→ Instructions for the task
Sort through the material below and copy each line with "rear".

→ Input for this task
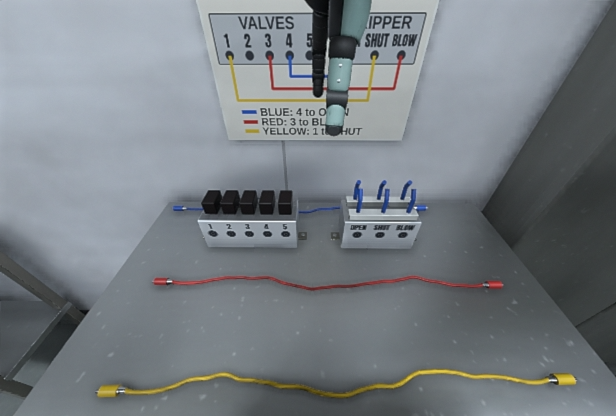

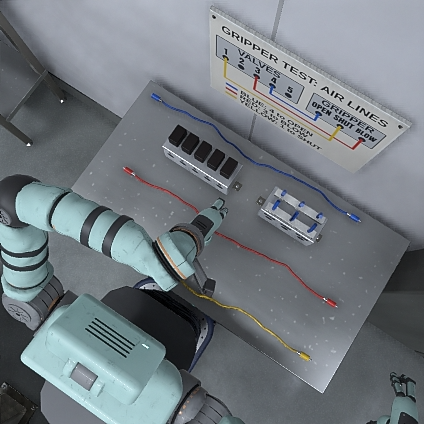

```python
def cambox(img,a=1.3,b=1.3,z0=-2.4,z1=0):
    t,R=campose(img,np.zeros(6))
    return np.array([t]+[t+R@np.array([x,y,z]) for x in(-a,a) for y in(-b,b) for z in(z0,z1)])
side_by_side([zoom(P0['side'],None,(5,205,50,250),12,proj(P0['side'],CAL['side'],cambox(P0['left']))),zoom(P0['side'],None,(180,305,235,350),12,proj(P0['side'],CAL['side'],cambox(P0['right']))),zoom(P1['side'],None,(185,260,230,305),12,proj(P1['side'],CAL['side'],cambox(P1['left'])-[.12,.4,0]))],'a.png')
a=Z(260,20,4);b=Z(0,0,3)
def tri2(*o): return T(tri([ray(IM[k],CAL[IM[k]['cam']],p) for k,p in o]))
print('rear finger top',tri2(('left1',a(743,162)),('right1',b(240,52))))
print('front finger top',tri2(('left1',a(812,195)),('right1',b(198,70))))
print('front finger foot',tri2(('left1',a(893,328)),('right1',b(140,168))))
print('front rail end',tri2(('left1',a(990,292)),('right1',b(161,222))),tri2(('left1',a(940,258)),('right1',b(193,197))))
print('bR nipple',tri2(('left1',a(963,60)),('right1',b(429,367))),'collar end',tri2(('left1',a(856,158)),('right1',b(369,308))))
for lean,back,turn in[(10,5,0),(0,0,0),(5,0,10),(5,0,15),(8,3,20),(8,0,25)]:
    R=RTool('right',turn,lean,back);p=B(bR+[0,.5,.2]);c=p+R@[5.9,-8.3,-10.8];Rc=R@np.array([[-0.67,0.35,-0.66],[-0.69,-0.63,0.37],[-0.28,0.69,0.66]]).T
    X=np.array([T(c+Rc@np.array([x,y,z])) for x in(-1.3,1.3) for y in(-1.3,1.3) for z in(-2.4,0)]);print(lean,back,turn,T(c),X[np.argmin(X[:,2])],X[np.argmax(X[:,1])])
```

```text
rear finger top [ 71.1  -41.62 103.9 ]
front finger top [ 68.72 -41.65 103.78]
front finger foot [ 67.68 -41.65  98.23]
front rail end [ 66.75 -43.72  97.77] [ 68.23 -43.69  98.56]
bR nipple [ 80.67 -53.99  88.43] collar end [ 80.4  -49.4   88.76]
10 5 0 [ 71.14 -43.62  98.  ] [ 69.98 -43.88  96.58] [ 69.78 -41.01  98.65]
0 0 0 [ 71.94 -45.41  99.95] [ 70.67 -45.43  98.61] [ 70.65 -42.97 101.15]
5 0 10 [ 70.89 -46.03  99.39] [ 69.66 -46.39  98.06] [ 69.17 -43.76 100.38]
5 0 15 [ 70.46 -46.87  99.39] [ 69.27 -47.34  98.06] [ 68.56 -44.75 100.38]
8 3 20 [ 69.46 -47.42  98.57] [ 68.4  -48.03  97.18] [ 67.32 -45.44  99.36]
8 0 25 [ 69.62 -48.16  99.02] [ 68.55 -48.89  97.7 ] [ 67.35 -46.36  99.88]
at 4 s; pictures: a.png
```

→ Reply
print('rear finger top',tri2(('left1',a(743,162)),('right1',b(240,52))))
rear finger top [ 71.1  -41.62 103.9 ]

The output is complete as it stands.